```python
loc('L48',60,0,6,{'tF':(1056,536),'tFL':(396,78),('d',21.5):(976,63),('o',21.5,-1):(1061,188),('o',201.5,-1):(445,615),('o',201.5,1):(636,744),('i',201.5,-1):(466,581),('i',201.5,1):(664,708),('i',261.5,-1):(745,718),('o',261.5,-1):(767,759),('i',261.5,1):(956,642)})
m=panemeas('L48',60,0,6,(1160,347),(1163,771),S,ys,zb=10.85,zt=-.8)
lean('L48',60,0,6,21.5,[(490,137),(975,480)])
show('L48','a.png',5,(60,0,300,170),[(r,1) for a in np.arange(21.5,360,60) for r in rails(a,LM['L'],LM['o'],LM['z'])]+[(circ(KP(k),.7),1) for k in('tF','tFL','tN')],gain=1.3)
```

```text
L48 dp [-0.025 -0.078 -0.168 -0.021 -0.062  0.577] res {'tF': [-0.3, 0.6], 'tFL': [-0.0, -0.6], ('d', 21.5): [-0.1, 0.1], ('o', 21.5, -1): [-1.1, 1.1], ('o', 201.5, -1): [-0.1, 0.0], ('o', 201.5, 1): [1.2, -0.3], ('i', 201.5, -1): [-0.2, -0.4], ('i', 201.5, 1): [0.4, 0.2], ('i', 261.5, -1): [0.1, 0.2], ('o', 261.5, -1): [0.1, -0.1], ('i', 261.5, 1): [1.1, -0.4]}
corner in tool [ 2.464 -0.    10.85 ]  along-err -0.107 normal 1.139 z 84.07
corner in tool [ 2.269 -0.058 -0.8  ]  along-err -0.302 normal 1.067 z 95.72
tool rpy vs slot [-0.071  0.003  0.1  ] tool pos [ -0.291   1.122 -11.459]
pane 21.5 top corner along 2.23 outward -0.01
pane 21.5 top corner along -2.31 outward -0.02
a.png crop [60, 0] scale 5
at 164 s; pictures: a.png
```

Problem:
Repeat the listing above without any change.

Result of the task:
```python
loc('L48',60,0,6,{'tF':(1056,536),'tFL':(396,78),('d',21.5):(976,63),('o',21.5,-1):(1061,188),('o',201.5,-1):(445,615),('o',201.5,1):(636,744),('i',201.5,-1):(466,581),('i',201.5,1):(664,708),('i',261.5,-1):(745,718),('o',261.5,-1):(767,759),('i',261.5,1):(956,642)})
m=panemeas('L48',60,0,6,(1160,347),(1163,771),S,ys,zb=10.85,zt=-.8)
lean('L48',60,0,6,21.5,[(490,137),(975,480)])
show('L48','a.png',5,(60,0,300,170),[(r,1) for a in np.arange(21.5,360,60) for r in rails(a,LM['L'],LM['o'],LM['z'])]+[(circ(KP(k),.7),1) for k in('tF','tFL','tN')],gain=1.3)
```

```text
L48 dp [-0.025 -0.078 -0.168 -0.021 -0.062  0.577] res {'tF': [-0.3, 0.6], 'tFL': [-0.0, -0.6], ('d', 21.5): [-0.1, 0.1], ('o', 21.5, -1): [-1.1, 1.1], ('o', 201.5, -1): [-0.1, 0.0], ('o', 201.5, 1): [1.2, -0.3], ('i', 201.5, -1): [-0.2, -0.4], ('i', 201.5, 1): [0.4, 0.2], ('i', 261.5, -1): [0.1, 0.2], ('o', 261.5, -1): [0.1, -0.1], ('i', 261.5, 1): [1.1, -0.4]}
corner in tool [ 2.464 -0.    10.85 ]  along-err -0.107 normal 1.139 z 84.07
corner in tool [ 2.269 -0.058 -0.8  ]  along-err -0.302 normal 1.067 z 95.72
tool rpy vs slot [-0.071  0.003  0.1  ] tool pos [ -0.291   1.122 -11.459]
pane 21.5 top corner along 2.23 outward -0.01
pane 21.5 top corner along -2.31 outward -0.02
a.png crop [60, 0] scale 5
at 164 s; pictures: a.png
```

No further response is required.